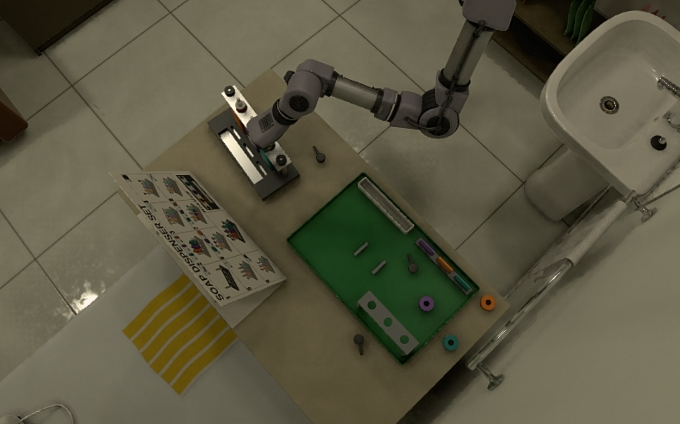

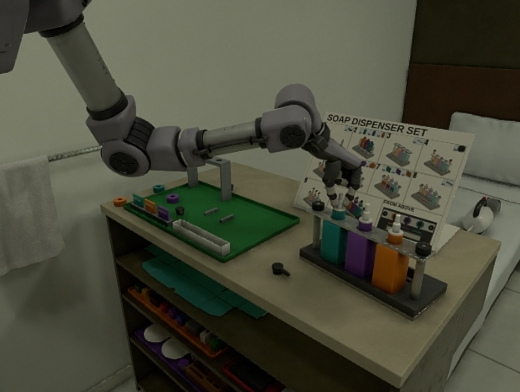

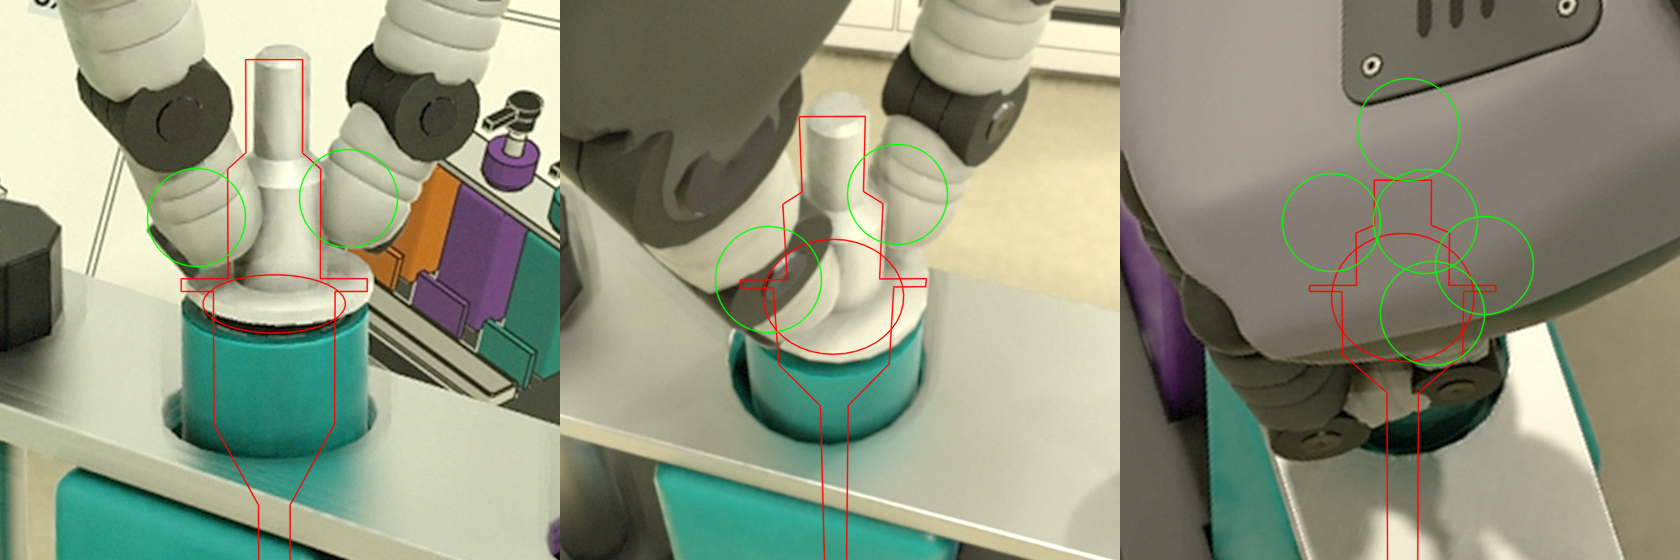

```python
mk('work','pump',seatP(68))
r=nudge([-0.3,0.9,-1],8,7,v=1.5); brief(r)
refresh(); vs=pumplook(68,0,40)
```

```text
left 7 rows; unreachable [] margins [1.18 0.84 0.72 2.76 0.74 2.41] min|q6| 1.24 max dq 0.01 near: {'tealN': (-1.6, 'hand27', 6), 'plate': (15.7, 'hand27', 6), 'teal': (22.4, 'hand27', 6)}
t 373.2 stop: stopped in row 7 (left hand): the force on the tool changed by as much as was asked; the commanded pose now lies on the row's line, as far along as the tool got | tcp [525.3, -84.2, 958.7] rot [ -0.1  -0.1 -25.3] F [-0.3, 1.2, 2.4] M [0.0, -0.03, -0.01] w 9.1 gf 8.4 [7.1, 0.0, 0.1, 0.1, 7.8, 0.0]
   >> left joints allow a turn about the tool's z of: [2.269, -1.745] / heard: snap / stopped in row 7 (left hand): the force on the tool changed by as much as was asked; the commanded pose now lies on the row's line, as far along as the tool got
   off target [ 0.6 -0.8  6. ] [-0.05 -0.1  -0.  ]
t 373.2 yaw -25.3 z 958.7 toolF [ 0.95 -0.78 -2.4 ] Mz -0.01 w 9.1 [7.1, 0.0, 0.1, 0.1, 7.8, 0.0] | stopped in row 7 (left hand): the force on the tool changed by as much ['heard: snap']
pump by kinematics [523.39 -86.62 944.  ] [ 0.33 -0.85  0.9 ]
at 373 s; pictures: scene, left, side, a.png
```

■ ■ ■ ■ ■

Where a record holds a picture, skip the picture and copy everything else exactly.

```python
mk('work','pump',seatP(68))
r=nudge([-0.3,0.9,-1],8,7,v=1.5); brief(r)
refresh(); vs=pumplook(68,0,40)
```

```text
left 7 rows; unreachable [] margins [1.18 0.84 0.72 2.76 0.74 2.41] min|q6| 1.24 max dq 0.01 near: {'tealN': (-1.6, 'hand27', 6), 'plate': (15.7, 'hand27', 6), 'teal': (22.4, 'hand27', 6)}
t 373.2 stop: stopped in row 7 (left hand): the force on the tool changed by as much as was asked; the commanded pose now lies on the row's line, as far along as the tool got | tcp [525.3, -84.2, 958.7] rot [ -0.1  -0.1 -25.3] F [-0.3, 1.2, 2.4] M [0.0, -0.03, -0.01] w 9.1 gf 8.4 [7.1, 0.0, 0.1, 0.1, 7.8, 0.0]
   >> left joints allow a turn about the tool's z of: [2.269, -1.745] / heard: snap / stopped in row 7 (left hand): the force on the tool changed by as much as was asked; the commanded pose now lies on the row's line, as far along as the tool got
   off target [ 0.6 -0.8  6. ] [-0.05 -0.1  -0.  ]
t 373.2 yaw -25.3 z 958.7 toolF [ 0.95 -0.78 -2.4 ] Mz -0.01 w 9.1 [7.1, 0.0, 0.1, 0.1, 7.8, 0.0] | stopped in row 7 (left hand): the force on the tool changed by as much ['heard: snap']
pump by kinematics [523.39 -86.62 944.  ] [ 0.33 -0.85  0.9 ]
at 373 s; pictures: scene, left, side, a.png
```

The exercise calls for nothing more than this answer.